Australia is very fortunate, because it’s a relatively wealthy country, and it’s a very educated country. So, my hope is that … One of the paradoxes is that as people become wealthier and more educated, they don’t seem to necessarily be able to adapt more rapidly, and we need to really ensure that’s the case in Australia and the UK and the US. The people that are pro-globalization right now are not in the advanced economies. China is one of the most pro-globalizing countries in the world.

And even India is, now. And this is sort of a paradox, because these are the countries we used to try and convince to open up and to integrate and to play a role in global institutions and all of those things. Now, if you read President Xi’s recent speeches, he’s really the cheerleader not only for globalisation, but for global cooperation on climate change, on trade, on other areas.

Paul Colgan: Can I specifically ask you on China, about how you see their role now going forward? Because one of the big changes for China was following that process that you alluded to earlier, where you get this industrialization and growth of the middle class, and then its transition to a services economy has been a big theme for Beijing. But with all of this disruption that’s happening, and the fact that, in that process, they’ve become the world’s second-largest economy and also remain a hugely important strategic player, can I ask you just quickly to [explain] how you think about their role now?

Ian Goldin: China really has been a huge beneficiary of globalisation. I simply mean integration, opening up to not only products and services, but ideas, and ideas are the most important thing that flow across borders. So, China’s been an enormous beneficiary. No country has ever, in history, brought so many people out of poverty so quickly. You know, it’s just quite astounding from a development perspective. My own sense is one of great optimism about the future of China.

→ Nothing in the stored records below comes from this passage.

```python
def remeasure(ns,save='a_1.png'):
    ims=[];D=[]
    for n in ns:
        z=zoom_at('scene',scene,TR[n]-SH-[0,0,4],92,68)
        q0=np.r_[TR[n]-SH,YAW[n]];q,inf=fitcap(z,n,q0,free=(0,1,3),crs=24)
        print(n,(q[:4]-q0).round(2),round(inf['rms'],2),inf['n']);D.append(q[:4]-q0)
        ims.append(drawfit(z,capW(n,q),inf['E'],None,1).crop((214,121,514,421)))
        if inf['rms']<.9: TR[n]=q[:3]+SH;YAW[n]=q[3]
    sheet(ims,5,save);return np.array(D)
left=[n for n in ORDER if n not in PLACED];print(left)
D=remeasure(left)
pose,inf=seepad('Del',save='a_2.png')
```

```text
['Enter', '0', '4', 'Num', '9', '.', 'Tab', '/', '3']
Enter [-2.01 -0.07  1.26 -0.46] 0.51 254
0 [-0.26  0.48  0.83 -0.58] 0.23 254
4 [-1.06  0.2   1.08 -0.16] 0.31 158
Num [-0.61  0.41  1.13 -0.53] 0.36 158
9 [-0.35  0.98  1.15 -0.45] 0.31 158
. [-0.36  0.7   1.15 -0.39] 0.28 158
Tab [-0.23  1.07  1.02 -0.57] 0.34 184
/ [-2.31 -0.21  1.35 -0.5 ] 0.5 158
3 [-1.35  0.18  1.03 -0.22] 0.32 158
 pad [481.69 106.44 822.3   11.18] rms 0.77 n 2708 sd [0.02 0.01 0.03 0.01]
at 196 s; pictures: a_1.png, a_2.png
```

That’s really based on the capacity of the leadership, which I think is by far the smartest and most capable leadership in the world in terms of running a government. They basically are a highly developed civil service that experiments a lot, experiments at the municipal, provincial level, and then replicates and scales experimentation. By the time you get into central government, into a leadership decision-making position, you’ve spent your career understanding and working at all sorts of different ways and experimenting. So, there are many things that can be said against the political system.

But its ability to absorb ideas and to lead is greater than any other country in the world. And I think that makes me optimistic. It’s got a long way to go. Of course, if you read the financial press, you’d think that 6% or 6.5% growth, like they’re experiencing at the moment, is a disaster. It’s a bit slower than the 10+% they had ten years ago. But size matters as well, so 6% growth on a $17 trillion US dollar economy means they add more value every day than when they were growing at 10% on an $8 trillion economy ten years ago. And that really matters.

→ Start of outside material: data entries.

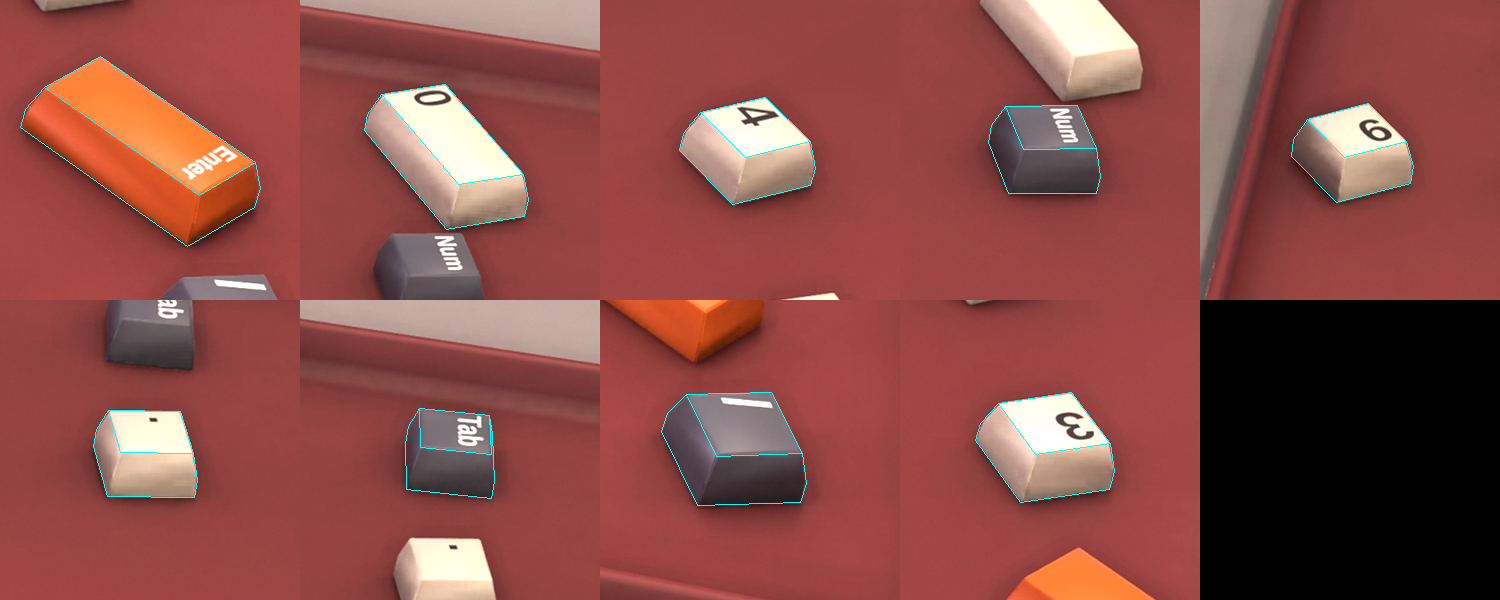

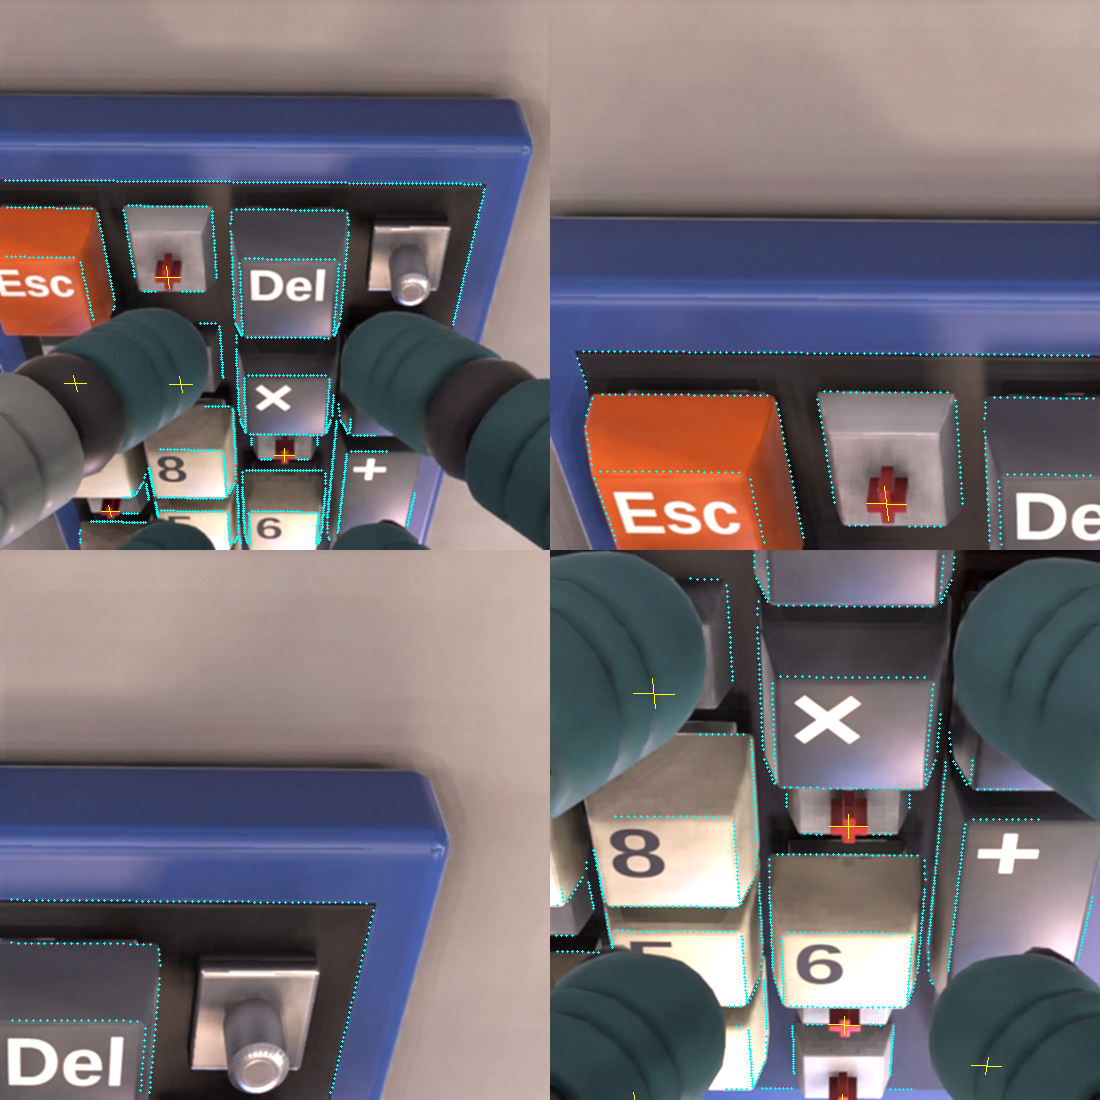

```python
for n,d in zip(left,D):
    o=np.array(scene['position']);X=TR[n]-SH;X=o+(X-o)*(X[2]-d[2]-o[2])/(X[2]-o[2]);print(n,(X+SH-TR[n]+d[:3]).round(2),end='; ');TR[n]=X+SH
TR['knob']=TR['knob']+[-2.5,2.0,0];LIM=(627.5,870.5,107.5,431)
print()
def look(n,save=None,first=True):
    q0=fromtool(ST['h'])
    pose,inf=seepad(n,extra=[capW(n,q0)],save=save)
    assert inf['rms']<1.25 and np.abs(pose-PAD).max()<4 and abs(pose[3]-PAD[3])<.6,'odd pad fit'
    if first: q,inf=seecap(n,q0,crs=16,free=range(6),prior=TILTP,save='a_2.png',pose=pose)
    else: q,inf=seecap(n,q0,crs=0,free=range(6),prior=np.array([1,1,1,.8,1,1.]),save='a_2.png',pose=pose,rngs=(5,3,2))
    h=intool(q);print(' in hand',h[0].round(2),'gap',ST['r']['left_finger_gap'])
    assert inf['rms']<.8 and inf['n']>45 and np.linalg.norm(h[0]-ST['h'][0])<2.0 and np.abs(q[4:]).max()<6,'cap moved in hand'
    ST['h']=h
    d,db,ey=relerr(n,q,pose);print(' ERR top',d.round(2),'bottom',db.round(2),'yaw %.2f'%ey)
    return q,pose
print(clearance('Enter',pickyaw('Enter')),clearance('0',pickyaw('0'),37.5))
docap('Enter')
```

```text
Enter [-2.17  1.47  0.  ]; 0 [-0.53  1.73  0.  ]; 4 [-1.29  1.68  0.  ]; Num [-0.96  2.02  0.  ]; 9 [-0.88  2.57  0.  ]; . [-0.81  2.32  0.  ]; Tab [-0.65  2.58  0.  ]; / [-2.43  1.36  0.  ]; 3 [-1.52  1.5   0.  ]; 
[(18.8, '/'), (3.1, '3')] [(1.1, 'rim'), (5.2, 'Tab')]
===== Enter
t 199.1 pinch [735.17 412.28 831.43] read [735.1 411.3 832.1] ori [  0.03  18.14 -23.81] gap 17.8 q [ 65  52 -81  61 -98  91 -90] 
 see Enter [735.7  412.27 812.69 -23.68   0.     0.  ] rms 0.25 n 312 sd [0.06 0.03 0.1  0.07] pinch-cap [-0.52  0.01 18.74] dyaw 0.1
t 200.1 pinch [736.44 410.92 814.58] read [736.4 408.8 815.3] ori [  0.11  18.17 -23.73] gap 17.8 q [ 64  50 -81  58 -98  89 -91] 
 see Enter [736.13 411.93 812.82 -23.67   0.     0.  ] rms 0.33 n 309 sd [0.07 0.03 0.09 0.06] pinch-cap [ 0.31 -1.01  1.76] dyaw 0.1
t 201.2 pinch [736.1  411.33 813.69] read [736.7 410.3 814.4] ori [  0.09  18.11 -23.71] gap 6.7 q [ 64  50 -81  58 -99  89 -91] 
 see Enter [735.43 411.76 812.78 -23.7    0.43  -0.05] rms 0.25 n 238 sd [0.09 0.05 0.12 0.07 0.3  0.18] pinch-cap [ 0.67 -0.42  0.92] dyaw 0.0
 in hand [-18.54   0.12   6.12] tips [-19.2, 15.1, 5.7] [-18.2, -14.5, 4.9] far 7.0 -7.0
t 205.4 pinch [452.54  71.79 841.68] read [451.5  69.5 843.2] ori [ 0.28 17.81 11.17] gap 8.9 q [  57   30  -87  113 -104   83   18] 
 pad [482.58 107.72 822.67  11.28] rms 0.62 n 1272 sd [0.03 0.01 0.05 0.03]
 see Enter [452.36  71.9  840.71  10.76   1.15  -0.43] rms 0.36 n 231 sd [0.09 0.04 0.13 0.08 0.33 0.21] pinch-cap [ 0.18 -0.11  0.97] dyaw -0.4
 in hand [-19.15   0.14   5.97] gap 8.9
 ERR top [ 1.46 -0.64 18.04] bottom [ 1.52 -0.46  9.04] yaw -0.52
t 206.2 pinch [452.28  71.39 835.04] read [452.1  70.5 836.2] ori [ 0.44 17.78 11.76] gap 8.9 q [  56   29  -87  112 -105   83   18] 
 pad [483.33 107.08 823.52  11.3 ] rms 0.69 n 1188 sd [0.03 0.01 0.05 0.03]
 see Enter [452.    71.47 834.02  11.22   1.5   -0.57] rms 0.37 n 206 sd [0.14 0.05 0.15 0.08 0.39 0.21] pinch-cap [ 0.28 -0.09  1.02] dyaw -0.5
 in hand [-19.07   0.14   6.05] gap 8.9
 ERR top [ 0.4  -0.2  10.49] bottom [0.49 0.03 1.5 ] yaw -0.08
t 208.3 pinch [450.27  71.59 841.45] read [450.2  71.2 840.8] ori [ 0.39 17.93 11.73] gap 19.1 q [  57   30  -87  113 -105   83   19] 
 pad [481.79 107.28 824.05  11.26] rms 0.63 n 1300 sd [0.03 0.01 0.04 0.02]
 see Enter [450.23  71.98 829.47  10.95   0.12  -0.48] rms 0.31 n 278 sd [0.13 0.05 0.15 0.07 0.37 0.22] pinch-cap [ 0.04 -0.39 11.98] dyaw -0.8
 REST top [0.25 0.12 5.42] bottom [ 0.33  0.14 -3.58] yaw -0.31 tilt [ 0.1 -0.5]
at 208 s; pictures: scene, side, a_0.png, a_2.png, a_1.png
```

When you’re very big, you can’t keep growing very fast forever. You’d be the whole world economy before long. And so it’s extraordinarily powerful. It’s also very good for the world economy. The fact there are so many growth engines now, India is another one, other Asian countries, stabilises global growth and lifts global growth. So, we have a lot to thank that emerging markets, in particularly Asia, which would be … Asia is already 60% of global growth. It’s just quite extraordinary. And for countries in the region, this is an amazingly powerful force going forward. I think it’s sustainable for at least the next 20 years.